Parametric Representation of Surface Above Cone

Find the parametric representation of the surface which is the part of the sphere $x^2 + y^2 + z^2 = 4$ that lies above the cone with equation $z = \sqrt{x^2 + y^2}$.

When tasked with finding the parametric representation of a surface, especially one defined as the intersection or section of more fundamental geometric shapes, it is crucial to understand both the parametric and implicit forms of those shapes. In this instance, the broader challenge involves a sphere and a cone, two classical surfaces in multivariable calculus. Recognizing that both the sphere and cone are symmetric shapes will aid in leveraging their respective equations effectively. The sphere, given by all points equidistant from a center, and the cone, defined similarly by its equation, interact in three-dimensional space at specific features that may lead to a simpler form in polar or spherical coordinates.

The parametric representation transforms these standard forms into a function of one or two parameters—often angles when dealing with spheres and cones. The problem is simplified dramatically by shifting from Cartesian coordinates to spherical coordinates, especially given the spherical symmetry.
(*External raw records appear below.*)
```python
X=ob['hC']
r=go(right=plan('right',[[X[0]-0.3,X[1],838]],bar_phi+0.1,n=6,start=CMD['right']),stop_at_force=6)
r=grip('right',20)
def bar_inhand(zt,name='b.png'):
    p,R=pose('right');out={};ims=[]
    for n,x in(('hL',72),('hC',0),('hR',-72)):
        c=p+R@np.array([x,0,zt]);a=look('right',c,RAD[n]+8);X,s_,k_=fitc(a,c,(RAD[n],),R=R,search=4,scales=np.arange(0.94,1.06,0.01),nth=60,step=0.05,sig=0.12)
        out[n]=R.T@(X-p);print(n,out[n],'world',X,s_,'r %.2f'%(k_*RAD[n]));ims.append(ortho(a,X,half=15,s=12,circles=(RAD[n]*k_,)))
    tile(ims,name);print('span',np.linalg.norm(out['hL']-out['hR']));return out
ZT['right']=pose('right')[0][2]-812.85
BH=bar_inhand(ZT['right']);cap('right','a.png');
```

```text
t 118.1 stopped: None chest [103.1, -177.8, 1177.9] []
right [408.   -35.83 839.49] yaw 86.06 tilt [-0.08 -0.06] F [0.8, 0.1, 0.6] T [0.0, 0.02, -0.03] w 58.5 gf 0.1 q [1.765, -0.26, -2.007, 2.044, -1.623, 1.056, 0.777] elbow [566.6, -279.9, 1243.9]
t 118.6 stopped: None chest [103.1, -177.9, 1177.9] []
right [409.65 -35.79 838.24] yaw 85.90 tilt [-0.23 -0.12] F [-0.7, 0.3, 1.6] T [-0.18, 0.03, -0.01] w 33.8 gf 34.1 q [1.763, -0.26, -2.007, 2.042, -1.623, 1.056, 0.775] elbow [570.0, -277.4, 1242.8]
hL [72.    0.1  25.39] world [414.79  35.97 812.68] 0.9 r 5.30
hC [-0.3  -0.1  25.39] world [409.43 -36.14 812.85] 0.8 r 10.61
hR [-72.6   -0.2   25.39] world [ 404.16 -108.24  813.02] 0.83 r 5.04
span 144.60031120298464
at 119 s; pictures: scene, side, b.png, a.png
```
The conditions given by the boundaries, like the part of the sphere above the cone, suggest specific limits on the parameters that outline the surface fully.
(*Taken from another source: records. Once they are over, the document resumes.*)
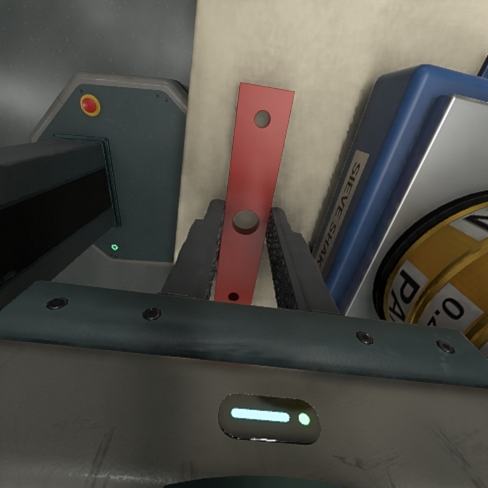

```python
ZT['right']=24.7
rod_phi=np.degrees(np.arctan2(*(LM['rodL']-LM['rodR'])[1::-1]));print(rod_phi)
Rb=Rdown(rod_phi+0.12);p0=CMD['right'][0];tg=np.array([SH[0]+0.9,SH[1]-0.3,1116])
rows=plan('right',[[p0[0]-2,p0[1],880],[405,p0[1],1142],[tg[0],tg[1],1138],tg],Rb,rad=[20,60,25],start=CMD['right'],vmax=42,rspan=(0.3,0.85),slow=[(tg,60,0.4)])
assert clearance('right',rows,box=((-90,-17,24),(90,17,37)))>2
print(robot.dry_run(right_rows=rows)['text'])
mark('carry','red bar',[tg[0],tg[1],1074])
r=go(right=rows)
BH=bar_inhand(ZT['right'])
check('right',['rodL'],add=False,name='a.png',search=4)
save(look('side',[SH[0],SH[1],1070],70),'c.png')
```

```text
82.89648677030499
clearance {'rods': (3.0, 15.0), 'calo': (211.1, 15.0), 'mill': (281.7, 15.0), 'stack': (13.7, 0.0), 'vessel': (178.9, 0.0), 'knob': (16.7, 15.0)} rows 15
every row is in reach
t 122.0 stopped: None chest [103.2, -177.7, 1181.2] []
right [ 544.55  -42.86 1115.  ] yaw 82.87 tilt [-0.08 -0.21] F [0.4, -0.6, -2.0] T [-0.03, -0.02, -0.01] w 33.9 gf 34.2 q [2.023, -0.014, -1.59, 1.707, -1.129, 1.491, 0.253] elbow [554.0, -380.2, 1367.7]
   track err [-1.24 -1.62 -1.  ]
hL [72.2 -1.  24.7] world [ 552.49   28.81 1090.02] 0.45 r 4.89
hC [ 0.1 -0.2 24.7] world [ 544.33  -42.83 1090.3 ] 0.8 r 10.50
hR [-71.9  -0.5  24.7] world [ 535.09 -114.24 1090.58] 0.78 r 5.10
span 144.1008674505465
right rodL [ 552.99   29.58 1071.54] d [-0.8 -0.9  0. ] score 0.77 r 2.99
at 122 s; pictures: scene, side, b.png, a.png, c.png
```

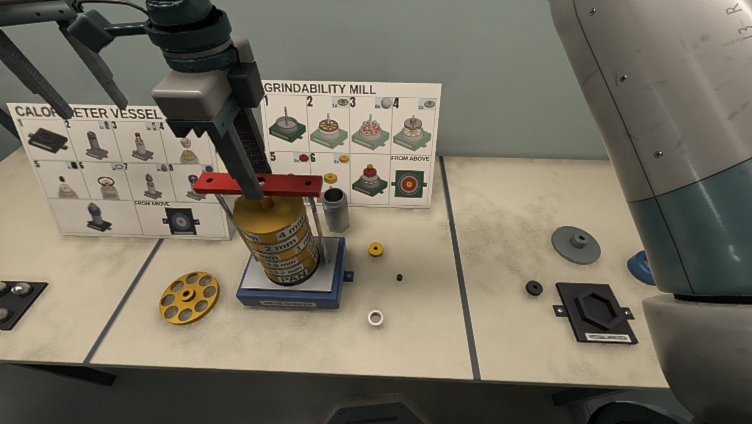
The fundamental advantage of a parametric form is how it allows one to describe complicated geometric shapes succinctly. Solving such problems typically involves setting up the range of parameters that satisfy both the sphere and cone conditions. In practical terms, this means deriving the radial and angular limits or expressions that translate the intersection of the surfaces. The goal is to express every point on the desired surface in terms of these parameters, delivering a concise description in a multidimensional space.